11 mai 2007

Une plaidoirie au soleil

Dominique Dhombres écrit un article caustique dans Le Monde sur l'escapade maltaise de Sarkozy:

"Personne n'a rien compris, en réalité, à la courte croisière de Nicolas Sarkozy sur le yacht de Vincent Bolloré. C'était un acte citoyen, presque une mission de salut public ! La preuve en était donnée au hasard d'une phrase prononcée par l'intéressé, en tenue de jogging, sous le soleil de Malte. "Je veux que reviennent en France tous ceux qui ont les moyens pour investir dans l'économie et créer des emplois", disait-il. On pouvait voir la scène dans le journal télévisé du soir, mercredi 9 mai, sur France 2. Dès lors, tout s'éclaire ! Il faut vraiment être la proie de la jalousie la plus jaune et la plus bilieuse pour ne pas comprendre. Nicolas Sarkozy donne de sa personne. Il se dévoue opportunément pour persuader de revenir en France tous ces vaillants entrepreneurs émigrés à l'étranger contre leur gré, tous ces capitalistes débordant d'énergie exilés bien malgré eux, poursuivis par le fisc, et qui n'attendaient que ce signal.

Prenez l'exemple de Johnny ! Il avait annoncé qu'il s'installait en Suisse. Il va rentrer en France, rassuré qu'il est par l'élection de son ami Nicolas. A moins qu'il ne change d'avis encore une fois. On se moque ? On a surtout l'impression que le président élu nous prend pour des billes. Il avait d'abord été question d'une retraite austère et solitaire à la manière des messieurs de Port-Royal. Cela tourne à la croisière de luxe sur le yacht d'un milliardaire, avec aller et retour dans l'avion privé du même milliardaire. Pour couronner le tout, cette croisière est finalement écourtée, n'en déplaise à tout ce qu'il peut raconter ("Je n'ai pas l'intention de m'excuser") en raison du malaise qu'elle suscite dans l'opinion. Nicolas Sarkozy est avocat de profession. Il est bien placé pour savoir qu'on ne peut pas impunément énoncer des arguments contradictoires. Il voulait méditer seul avec lui-même pour se préparer à ses nouvelles fonctions. Il voulait se reposer. Il voulait donner à sa famille ("avec tout ce qu'elle a subi") des vacances tranquilles. Depuis vingt ans que celui-ci le lui demande, il voulait faire plaisir à Vincent Bolloré en acceptant son invitation. Et, maintenant, c'est encore autre chose : il veut faire revenir les investisseurs ! L'ultime argument de cette plaidoirie improvisée à la va-vite sous le soleil maltais est peut-être le plus faible de tous.

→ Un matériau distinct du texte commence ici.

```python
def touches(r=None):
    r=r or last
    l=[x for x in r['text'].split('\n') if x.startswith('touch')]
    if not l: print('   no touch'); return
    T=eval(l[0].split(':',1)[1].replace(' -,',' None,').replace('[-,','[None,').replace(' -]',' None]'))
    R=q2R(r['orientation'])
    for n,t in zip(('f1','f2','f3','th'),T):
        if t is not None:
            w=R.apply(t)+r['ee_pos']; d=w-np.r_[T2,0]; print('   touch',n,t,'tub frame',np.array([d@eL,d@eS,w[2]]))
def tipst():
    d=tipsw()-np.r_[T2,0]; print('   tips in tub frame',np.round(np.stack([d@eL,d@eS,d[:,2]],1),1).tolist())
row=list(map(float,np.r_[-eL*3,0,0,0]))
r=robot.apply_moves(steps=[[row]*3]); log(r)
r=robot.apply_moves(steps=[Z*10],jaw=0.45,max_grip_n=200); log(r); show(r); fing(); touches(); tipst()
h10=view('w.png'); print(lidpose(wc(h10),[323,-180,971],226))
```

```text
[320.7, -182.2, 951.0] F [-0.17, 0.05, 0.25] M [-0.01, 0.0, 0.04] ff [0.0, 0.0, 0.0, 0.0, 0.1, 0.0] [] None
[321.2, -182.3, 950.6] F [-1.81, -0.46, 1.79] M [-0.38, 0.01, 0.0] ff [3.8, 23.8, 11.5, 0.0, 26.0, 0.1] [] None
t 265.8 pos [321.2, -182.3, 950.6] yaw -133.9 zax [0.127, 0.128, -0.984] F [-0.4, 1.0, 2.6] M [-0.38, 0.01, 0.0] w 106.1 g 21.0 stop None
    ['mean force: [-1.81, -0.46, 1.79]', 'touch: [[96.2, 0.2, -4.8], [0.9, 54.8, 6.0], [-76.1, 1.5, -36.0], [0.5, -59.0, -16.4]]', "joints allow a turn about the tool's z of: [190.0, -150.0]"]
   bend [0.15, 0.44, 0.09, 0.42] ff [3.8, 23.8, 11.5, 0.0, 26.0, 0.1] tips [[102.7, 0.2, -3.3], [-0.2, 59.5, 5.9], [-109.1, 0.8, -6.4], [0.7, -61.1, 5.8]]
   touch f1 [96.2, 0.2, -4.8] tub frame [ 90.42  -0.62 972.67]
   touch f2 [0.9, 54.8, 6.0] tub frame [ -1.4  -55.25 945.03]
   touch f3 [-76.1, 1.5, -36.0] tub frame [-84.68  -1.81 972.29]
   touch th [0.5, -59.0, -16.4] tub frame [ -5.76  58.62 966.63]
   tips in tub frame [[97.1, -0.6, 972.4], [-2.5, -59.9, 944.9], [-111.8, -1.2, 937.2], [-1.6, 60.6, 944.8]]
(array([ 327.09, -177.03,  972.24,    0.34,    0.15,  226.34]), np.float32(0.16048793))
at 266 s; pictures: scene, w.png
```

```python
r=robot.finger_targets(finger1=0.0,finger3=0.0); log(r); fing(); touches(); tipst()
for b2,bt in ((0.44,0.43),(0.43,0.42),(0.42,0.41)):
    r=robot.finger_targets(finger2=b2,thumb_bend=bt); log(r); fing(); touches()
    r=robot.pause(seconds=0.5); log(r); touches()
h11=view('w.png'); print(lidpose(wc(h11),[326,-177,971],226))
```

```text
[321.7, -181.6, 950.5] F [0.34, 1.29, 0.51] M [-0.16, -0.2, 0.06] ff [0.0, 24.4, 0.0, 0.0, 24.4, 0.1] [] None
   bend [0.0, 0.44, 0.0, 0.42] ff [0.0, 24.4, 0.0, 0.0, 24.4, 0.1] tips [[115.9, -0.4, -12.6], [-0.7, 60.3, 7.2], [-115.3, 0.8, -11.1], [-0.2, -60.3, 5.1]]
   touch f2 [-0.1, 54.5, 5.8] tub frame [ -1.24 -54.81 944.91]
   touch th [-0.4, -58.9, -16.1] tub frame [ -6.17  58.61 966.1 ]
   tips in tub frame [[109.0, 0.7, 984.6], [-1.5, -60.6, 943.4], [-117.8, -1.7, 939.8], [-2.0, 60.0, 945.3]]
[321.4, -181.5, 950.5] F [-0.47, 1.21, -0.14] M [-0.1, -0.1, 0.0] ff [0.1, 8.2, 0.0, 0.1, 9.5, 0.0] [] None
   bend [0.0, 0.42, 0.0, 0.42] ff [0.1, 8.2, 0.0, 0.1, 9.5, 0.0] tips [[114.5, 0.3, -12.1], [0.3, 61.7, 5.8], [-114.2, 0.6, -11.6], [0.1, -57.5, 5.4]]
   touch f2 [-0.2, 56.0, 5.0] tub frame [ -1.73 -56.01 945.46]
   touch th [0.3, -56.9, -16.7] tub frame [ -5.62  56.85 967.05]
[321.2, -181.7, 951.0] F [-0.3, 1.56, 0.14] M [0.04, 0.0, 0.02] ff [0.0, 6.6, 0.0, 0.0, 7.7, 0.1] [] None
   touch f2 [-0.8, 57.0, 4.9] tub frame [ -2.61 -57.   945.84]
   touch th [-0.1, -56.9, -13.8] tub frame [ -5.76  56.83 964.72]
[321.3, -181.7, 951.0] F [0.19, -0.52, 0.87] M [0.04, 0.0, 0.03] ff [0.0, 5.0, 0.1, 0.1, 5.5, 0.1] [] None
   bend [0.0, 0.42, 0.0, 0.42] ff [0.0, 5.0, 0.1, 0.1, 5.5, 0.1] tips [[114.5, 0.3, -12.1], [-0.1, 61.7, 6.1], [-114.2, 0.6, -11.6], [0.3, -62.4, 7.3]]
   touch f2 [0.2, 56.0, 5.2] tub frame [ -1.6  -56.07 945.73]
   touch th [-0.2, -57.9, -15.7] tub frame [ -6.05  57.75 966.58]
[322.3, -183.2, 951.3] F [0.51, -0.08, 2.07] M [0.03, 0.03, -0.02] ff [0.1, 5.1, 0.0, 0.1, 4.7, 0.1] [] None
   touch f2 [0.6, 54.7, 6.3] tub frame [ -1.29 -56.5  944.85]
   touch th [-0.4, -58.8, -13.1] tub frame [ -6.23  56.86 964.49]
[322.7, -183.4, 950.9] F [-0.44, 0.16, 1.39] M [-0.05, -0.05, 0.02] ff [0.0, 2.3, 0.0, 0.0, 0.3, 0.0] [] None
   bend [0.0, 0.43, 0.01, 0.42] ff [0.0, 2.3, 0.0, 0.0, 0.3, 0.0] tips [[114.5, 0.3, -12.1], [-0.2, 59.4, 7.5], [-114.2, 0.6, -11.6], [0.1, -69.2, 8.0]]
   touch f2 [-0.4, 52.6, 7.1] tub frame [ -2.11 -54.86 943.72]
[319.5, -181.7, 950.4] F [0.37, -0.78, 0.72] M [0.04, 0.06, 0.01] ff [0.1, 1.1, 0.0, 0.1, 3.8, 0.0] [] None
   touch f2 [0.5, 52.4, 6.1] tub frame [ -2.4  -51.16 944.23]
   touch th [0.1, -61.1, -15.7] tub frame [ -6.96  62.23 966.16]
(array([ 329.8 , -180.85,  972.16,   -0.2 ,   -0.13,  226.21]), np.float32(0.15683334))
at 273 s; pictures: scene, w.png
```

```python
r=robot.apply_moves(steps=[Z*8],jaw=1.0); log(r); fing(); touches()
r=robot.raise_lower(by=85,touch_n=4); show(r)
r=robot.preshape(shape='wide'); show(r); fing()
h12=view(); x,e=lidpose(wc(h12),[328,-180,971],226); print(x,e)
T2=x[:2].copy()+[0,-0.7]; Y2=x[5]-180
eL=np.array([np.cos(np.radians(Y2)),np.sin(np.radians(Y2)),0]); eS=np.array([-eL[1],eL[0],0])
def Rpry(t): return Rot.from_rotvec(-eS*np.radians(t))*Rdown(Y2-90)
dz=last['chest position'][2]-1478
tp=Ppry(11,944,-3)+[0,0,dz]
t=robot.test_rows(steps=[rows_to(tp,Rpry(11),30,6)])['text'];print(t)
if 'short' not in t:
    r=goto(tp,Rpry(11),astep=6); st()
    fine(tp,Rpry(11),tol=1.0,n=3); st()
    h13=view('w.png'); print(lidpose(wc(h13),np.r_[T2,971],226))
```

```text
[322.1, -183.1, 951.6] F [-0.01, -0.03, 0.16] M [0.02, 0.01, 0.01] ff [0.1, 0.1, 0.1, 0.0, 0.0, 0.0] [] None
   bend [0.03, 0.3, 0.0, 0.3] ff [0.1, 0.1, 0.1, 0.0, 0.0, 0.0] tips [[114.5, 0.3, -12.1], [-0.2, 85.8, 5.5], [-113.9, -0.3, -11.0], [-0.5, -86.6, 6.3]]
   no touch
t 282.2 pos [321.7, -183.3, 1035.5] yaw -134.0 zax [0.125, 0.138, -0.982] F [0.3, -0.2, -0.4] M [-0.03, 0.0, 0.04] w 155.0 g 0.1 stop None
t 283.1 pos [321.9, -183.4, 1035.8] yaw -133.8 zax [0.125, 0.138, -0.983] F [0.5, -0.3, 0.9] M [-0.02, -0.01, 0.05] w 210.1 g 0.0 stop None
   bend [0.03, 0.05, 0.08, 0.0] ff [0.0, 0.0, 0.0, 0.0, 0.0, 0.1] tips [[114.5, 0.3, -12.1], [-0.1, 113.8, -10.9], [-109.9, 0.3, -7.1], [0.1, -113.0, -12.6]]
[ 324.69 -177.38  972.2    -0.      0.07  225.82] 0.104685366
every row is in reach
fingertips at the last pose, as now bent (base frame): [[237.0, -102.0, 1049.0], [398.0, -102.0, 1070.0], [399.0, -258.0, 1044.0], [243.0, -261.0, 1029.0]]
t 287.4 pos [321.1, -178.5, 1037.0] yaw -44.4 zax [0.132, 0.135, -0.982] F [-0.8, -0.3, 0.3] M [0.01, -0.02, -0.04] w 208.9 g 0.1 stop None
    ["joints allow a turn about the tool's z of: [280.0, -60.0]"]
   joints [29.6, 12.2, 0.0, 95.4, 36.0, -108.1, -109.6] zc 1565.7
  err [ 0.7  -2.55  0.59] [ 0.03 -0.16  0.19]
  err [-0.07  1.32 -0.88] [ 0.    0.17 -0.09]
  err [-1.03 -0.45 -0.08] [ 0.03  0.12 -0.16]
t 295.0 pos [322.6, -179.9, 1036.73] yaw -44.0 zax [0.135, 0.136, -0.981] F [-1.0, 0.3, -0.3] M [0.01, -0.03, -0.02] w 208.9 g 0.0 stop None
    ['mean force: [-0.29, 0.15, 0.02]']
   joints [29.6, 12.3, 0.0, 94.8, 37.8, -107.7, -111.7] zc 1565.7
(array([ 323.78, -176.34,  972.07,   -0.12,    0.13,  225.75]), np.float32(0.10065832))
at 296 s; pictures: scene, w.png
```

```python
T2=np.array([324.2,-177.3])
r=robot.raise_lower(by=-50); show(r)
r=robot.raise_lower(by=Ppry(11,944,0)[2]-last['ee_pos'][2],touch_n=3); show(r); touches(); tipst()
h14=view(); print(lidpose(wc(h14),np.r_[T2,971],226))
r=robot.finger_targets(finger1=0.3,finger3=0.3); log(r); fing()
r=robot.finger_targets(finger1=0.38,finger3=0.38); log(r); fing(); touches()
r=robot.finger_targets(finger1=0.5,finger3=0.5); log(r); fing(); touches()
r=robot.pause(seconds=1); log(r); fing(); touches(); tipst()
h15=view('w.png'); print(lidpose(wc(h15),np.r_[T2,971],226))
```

"Cela n'a pas coûté un centime au contribuable", dit-il. Ce n'est pas le problème ! La question n'est pas de savoir si le contribuable est censé être reconnaissant à M. Sarkozy de n'avoir pas dépensé de l'argent public avant d'accéder à la plus haute fonction du pays. Le style, c'est l'homme. Cette escapade de luxe et la plaidoirie baroque qui l'accompagne donnent une idée de ce qui nous attend."